Roasted Pumpkin and Kale Salad
Equipment
- Baking tray
- Bowl
Ingredients
- 1 medium Hokkaido pumpkin (1-2kg) (see note 1)
- Olive oil
- Salt and freshly cracked black pepper
- ¼ cup walnuts
- ¼ cup pumpkin seeds
- ⅓ cup chopped pecans
- 1 cup cooked quinoa (white or mixed)
- ¼-⅓ cup pomegranate seeds
- Optional ground almonds / almond flour or homemade nut parmesan
- 1 can (400g) white beans (drained and well rinsed)
- 2 cups pressed chopped kale
- 2 tbsp olive oil
- 1 tbsp lemon juice
- Salt (optional)
- ⅓ cup lemon juice
- ¼ cup olive oil
- 1-2 tbsp Dijon mustard
- 2 tbsp tahini
- 2 tbsp nutritional yeast
- 1½ tsp salt
- Pepper to taste
- 2 tsp pomegranate molasses (optional)
Instructions
- Preheat oven – 180°C (fan) / 356°F (convection).
- Prepare pumpkin – peel the pumpkin using a peeler (for thin-skinned varieties) or a knife. Remove the center (the part with seeds) and cut into 2×2 cm cubes. Spread on a baking tray lined with parchment paper, drizzle with a little olive oil, salt, and pepper. Toss and arrange with space between the cubes. Roast for about 20 minutes, stirring halfway through, until the edges are slightly browned and the inside is soft. Cool before adding to the salad.
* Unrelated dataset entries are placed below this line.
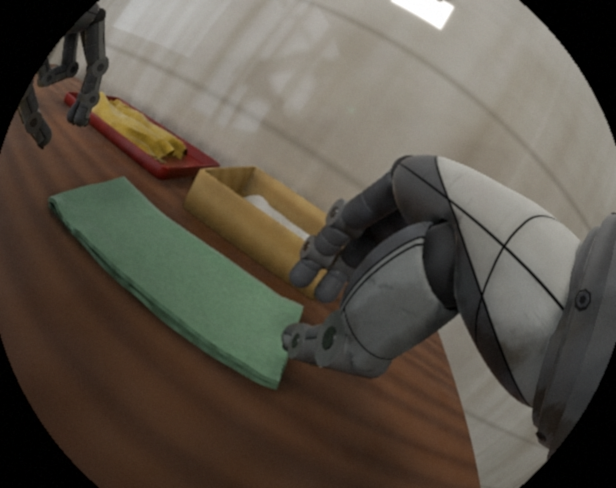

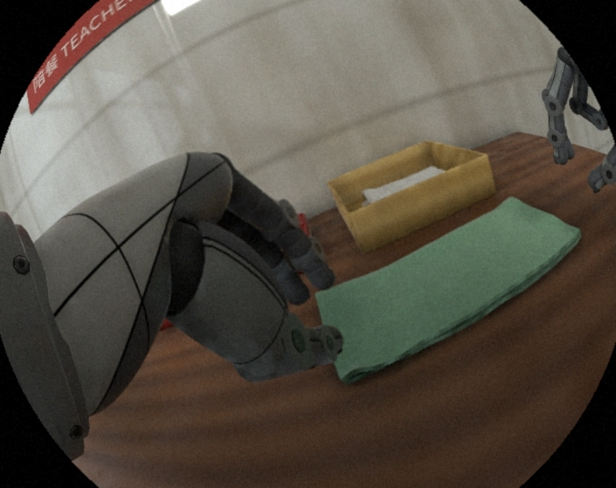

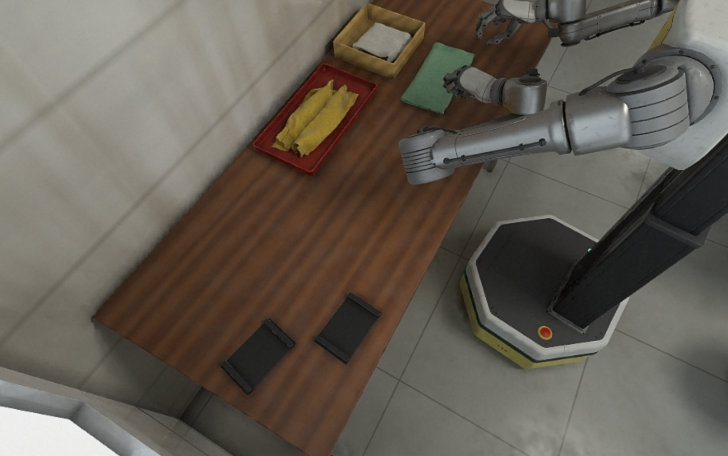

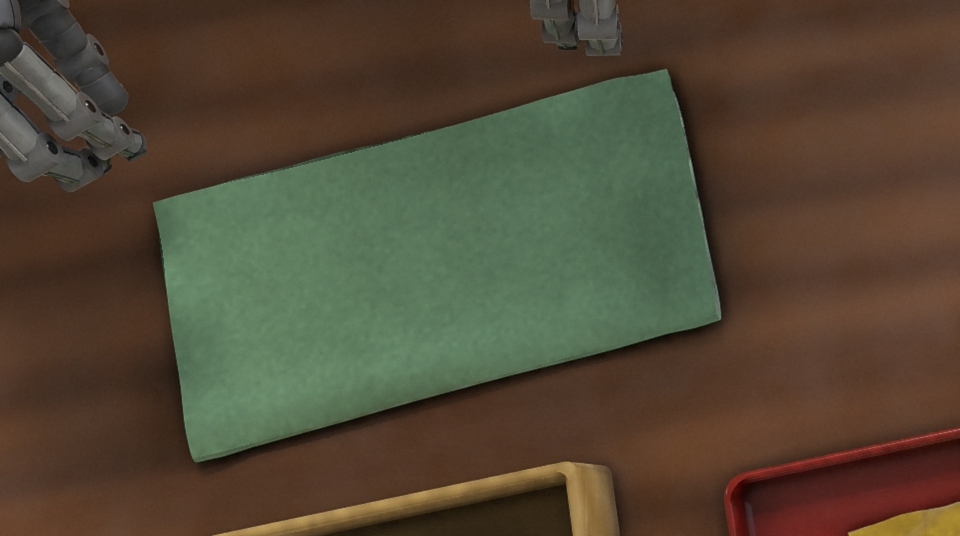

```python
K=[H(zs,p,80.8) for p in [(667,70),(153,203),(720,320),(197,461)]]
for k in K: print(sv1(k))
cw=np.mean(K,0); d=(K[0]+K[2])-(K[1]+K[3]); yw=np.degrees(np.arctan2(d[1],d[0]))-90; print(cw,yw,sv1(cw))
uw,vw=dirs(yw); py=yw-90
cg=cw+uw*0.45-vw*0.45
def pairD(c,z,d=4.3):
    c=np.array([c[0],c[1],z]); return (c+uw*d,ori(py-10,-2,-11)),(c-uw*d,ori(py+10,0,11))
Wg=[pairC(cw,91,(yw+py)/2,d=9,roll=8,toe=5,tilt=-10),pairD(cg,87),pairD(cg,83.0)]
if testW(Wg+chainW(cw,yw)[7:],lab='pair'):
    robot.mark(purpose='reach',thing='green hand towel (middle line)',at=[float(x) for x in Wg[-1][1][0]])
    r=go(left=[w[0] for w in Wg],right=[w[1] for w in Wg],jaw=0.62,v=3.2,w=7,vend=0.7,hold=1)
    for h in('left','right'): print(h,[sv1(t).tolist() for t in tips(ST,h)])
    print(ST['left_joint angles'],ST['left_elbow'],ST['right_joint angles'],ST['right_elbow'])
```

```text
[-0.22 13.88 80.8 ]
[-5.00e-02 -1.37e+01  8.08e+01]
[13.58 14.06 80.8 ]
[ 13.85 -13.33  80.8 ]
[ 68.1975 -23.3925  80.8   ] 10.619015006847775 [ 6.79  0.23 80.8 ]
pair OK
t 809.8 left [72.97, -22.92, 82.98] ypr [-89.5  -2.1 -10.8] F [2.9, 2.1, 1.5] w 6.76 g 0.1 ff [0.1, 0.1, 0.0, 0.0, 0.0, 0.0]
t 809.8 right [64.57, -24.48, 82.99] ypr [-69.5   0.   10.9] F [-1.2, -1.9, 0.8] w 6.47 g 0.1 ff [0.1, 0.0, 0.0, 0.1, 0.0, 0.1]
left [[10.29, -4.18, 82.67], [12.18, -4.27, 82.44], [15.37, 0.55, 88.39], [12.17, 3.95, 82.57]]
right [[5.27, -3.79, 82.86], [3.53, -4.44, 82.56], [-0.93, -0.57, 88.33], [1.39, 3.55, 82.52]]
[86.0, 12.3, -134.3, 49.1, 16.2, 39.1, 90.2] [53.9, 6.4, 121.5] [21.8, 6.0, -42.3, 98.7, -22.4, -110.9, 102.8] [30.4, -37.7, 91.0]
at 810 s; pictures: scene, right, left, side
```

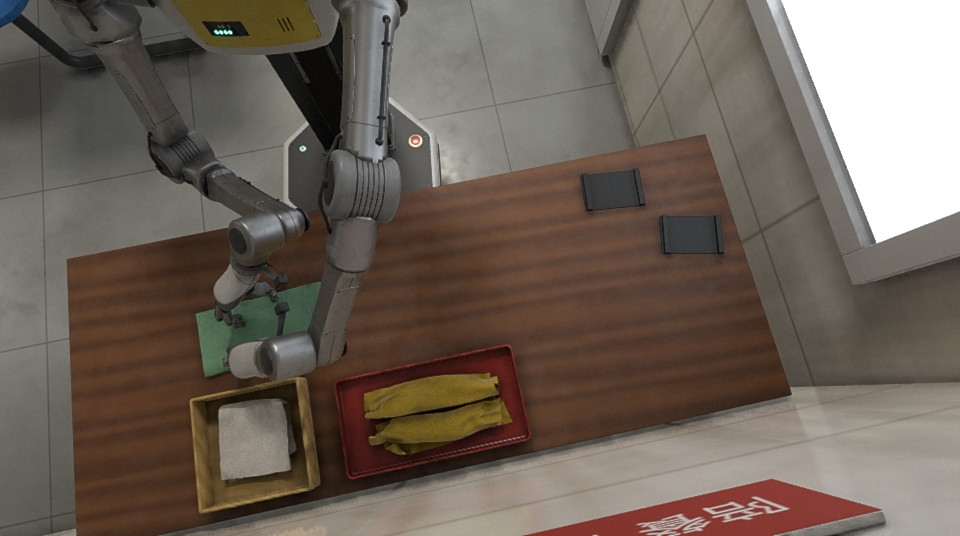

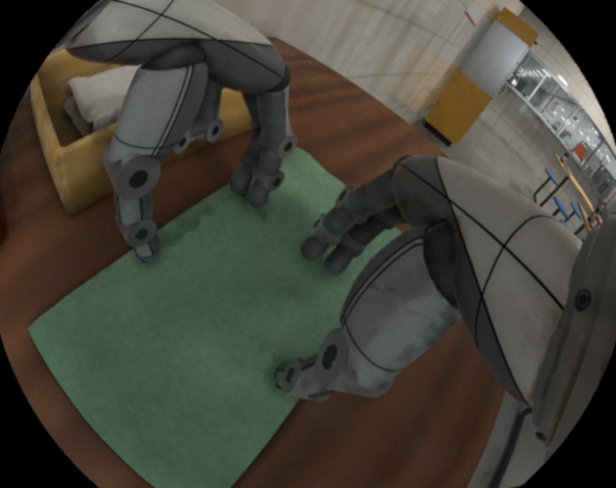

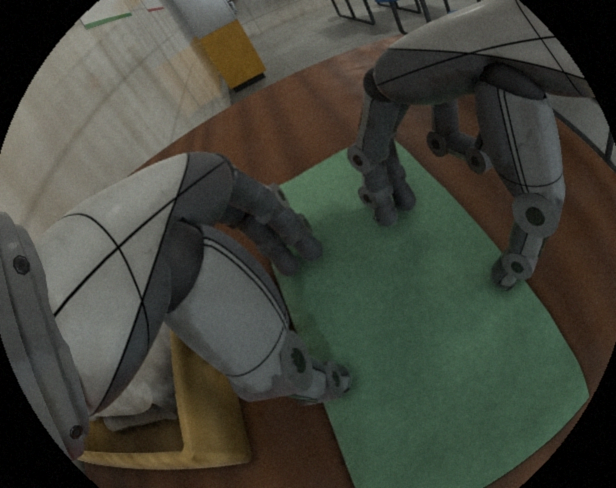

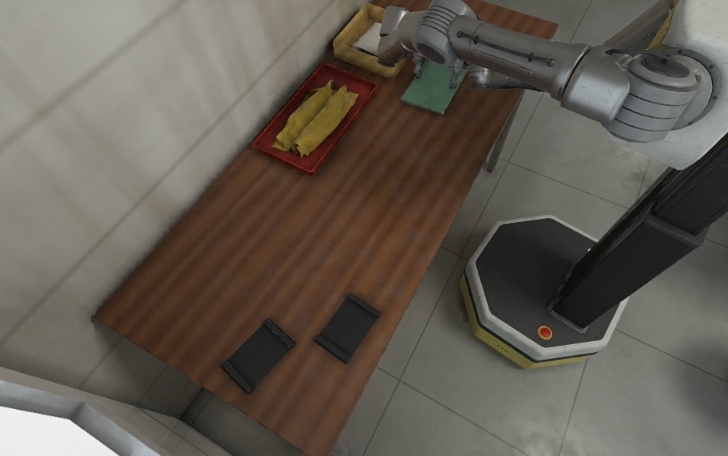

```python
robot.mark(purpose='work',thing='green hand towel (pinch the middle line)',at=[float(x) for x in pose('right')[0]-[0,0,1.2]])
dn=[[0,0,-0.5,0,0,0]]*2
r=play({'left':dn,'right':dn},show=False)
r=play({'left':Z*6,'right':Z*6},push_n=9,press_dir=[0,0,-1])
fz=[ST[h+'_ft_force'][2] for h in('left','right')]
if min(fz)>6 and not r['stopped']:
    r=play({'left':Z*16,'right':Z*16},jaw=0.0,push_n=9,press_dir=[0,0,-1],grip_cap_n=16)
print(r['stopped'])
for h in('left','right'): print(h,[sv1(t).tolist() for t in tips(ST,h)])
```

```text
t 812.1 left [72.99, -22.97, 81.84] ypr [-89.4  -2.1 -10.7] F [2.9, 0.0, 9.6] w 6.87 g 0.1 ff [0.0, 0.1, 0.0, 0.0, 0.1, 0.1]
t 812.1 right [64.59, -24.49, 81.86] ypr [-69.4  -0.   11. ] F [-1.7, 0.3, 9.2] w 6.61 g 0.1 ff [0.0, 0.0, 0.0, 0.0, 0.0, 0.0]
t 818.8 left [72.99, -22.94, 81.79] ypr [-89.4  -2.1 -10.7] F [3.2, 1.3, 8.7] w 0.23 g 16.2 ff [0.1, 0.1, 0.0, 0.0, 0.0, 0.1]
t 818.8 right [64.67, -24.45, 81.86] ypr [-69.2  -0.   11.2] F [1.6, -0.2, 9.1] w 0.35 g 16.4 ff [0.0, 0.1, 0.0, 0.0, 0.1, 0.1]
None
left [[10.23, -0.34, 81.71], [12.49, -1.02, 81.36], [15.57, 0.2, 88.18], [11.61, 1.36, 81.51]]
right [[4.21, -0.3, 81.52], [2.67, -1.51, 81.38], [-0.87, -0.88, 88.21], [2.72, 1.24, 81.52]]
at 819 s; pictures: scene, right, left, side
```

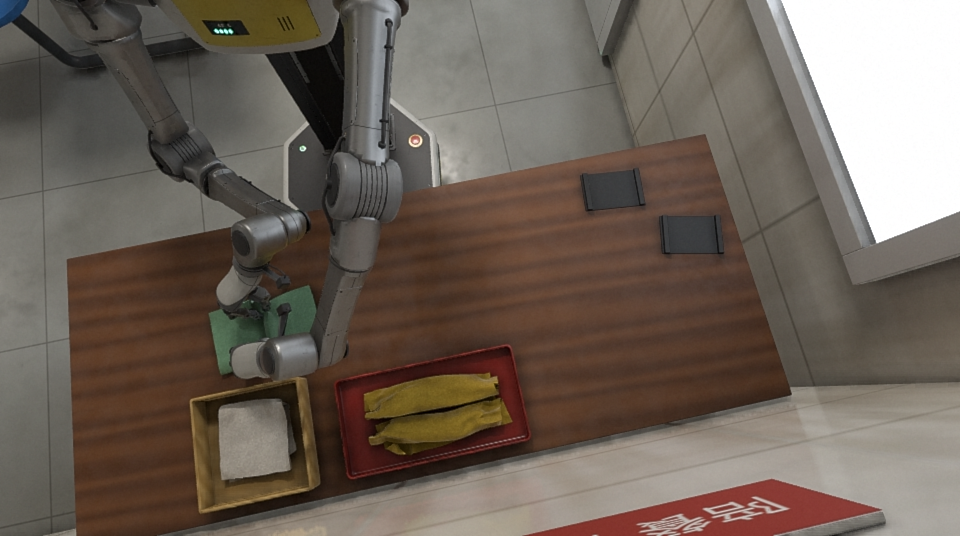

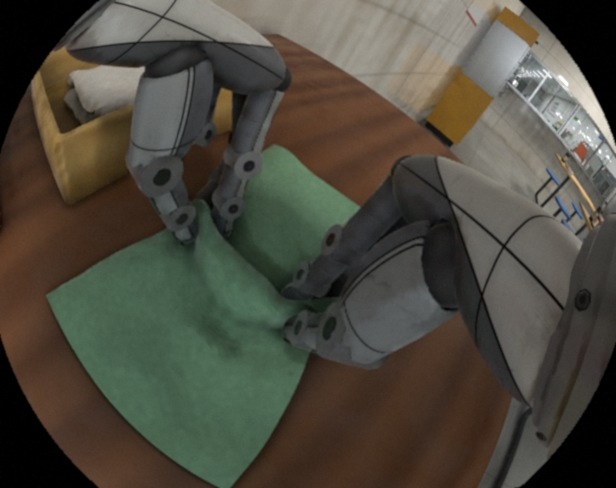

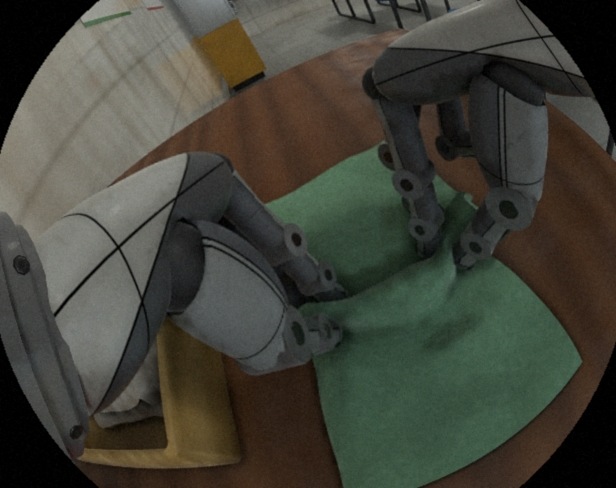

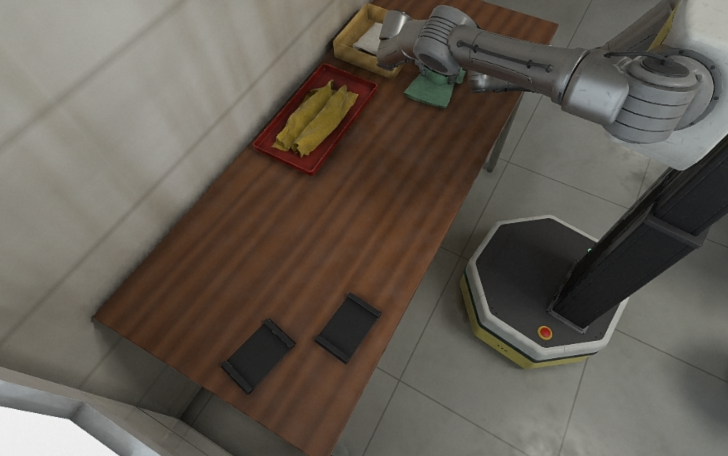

- Massage kale – Transfer the chopped kale to a bowl and add olive oil, lemon, and salt (if using). Massage it for a few minutes, pressing to break down the structure and make it softer and easier to digest. You’ll know it’s ready when it looks fully wet and shrinks by about half.
- Toast nuts and seeds – Optional: lightly toast for extra flavor and crunch.
- Make dressing – Mix well: lemon juice, olive oil, Dijon mustard, tahini, nutritional yeast, salt, pepper, and optional pomegranate molasses.
- Assemble salad – Layer kale, cooled roasted pumpkin, quinoa, rinsed white beans, pomegranate seeds, nuts. Pour dressing over, toss gently.
- Optional finishing touch – Sprinkle ground almonds or homemade nut parmesan. Serve immediately.
Notes
- I roast about 2.5 cups of pumpkin cubes since the recipe requires about 2 cups of cubes after baking.
- Can use any pumpkin or sweet potato; Hokkaido is low-FODMAP.
- Store leftovers in the fridge for up to 5 days; add dressing just before serving.
- IBS tip: fully massage kale and avoid high-FODMAP toppings like onion or garlic.
- Baking: For a conventional oven, use 200°C / 390°F. Adjust time if needed.
- Nut-free option: omit walnuts, pecans, and almond-based toppings.